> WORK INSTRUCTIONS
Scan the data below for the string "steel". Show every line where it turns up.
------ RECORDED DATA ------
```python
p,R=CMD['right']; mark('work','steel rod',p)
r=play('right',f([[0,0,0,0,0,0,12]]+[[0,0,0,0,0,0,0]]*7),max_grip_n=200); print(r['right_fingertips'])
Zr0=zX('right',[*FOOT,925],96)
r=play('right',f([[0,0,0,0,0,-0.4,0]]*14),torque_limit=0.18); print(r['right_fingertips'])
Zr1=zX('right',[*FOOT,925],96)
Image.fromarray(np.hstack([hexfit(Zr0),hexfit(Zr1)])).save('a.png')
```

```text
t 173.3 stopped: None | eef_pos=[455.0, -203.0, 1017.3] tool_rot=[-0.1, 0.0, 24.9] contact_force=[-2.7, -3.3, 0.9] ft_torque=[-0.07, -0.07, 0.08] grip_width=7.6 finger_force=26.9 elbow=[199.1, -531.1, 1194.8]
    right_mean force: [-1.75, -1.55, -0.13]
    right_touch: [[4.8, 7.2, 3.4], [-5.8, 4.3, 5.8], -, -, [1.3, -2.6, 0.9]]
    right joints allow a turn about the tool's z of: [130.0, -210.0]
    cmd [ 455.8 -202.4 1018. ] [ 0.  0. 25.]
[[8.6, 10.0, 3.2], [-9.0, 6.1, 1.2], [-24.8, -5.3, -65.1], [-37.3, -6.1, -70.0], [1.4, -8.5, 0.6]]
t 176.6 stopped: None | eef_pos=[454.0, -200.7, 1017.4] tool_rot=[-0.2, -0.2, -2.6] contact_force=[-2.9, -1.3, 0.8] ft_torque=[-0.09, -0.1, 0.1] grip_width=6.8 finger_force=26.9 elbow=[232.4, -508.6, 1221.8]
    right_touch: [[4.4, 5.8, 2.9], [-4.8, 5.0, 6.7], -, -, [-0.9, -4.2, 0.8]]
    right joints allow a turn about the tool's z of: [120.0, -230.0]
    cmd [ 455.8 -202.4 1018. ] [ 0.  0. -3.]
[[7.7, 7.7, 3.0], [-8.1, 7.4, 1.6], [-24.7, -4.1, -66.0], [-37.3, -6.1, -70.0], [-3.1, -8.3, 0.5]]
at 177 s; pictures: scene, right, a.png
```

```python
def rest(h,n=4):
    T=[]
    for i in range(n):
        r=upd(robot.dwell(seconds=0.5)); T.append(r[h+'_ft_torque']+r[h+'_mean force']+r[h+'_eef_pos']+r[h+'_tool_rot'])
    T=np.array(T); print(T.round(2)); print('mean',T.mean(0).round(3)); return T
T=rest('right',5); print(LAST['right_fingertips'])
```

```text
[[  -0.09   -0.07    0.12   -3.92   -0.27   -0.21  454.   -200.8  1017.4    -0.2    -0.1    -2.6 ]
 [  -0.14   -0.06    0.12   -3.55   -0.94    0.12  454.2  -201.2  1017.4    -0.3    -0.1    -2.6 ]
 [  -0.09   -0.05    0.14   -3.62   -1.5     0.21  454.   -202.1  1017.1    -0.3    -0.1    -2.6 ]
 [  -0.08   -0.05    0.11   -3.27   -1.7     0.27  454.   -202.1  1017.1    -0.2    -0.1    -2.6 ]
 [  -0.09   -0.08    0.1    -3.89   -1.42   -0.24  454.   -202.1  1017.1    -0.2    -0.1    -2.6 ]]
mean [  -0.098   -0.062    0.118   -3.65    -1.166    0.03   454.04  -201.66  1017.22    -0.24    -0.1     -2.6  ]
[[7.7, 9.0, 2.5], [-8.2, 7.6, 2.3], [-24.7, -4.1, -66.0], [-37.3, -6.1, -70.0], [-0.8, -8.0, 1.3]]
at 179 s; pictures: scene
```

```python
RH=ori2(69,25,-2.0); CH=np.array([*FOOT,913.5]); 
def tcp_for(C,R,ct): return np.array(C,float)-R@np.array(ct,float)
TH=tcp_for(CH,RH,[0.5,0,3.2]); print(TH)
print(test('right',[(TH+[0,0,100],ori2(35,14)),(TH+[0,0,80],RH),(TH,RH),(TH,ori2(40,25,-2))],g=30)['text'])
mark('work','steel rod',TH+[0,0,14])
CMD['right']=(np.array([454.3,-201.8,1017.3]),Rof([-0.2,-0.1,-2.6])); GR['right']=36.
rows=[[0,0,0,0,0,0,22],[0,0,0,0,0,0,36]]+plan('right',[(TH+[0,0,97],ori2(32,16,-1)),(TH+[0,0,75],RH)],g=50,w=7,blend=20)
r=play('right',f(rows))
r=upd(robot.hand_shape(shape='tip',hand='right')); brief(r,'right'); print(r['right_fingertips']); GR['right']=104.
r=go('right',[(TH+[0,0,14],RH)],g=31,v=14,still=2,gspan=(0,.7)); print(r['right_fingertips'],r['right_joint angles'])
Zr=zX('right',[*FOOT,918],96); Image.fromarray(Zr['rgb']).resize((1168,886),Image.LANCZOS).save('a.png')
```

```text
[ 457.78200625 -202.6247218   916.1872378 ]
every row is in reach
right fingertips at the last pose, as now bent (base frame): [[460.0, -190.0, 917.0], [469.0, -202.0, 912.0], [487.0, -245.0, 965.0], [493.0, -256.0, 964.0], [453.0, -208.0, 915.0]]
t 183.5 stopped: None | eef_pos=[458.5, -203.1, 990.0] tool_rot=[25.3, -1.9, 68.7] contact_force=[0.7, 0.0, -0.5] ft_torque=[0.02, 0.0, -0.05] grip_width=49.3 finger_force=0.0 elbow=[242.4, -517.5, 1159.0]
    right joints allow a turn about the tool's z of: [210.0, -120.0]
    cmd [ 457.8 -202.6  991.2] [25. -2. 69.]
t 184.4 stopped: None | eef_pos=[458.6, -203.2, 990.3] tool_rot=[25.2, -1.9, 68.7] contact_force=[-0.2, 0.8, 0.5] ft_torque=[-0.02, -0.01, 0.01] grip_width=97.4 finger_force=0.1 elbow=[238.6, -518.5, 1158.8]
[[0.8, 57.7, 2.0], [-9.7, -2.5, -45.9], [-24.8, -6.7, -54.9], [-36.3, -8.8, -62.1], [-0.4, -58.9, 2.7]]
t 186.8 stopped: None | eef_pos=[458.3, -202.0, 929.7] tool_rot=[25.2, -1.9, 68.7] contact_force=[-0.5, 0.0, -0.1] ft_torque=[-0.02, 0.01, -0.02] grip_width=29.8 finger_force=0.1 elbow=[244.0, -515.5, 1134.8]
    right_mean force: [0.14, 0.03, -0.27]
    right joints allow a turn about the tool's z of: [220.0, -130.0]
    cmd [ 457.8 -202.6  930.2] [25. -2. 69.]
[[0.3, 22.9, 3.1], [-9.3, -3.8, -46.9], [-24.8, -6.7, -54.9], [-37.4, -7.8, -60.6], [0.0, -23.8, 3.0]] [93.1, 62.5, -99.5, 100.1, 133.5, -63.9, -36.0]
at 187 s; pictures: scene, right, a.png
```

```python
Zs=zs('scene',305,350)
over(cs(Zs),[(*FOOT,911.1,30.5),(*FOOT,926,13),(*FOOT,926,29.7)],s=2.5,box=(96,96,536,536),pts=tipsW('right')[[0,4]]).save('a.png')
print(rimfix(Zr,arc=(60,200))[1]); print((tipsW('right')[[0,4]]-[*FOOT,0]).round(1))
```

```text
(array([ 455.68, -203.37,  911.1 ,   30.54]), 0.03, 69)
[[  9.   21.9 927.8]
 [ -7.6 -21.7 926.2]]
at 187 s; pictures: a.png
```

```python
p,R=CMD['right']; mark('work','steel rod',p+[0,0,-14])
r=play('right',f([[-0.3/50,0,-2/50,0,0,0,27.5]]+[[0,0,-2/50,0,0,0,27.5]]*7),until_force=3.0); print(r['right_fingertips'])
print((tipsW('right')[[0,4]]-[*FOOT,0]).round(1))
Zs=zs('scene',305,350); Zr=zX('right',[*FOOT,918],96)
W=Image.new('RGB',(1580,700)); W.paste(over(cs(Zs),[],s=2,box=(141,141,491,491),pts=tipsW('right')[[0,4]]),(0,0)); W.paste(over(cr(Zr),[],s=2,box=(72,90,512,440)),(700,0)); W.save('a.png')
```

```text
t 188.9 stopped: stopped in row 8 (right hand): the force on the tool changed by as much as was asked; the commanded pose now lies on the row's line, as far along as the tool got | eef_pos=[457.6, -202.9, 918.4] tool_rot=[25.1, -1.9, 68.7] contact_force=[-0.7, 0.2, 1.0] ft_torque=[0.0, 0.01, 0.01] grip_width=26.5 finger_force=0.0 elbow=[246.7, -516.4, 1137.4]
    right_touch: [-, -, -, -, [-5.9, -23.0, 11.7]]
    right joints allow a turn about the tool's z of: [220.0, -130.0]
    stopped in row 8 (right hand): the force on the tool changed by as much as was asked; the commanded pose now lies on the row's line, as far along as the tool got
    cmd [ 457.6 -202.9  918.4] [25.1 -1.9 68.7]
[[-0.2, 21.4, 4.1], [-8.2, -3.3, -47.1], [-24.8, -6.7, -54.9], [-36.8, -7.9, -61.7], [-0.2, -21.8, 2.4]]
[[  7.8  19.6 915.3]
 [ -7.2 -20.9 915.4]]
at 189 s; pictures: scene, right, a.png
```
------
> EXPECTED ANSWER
p,R=CMD['right']; mark('work','steel rod',p)
mark('work','steel rod',TH+[0,0,14])
p,R=CMD['right']; mark('work','steel rod',p+[0,0,-14])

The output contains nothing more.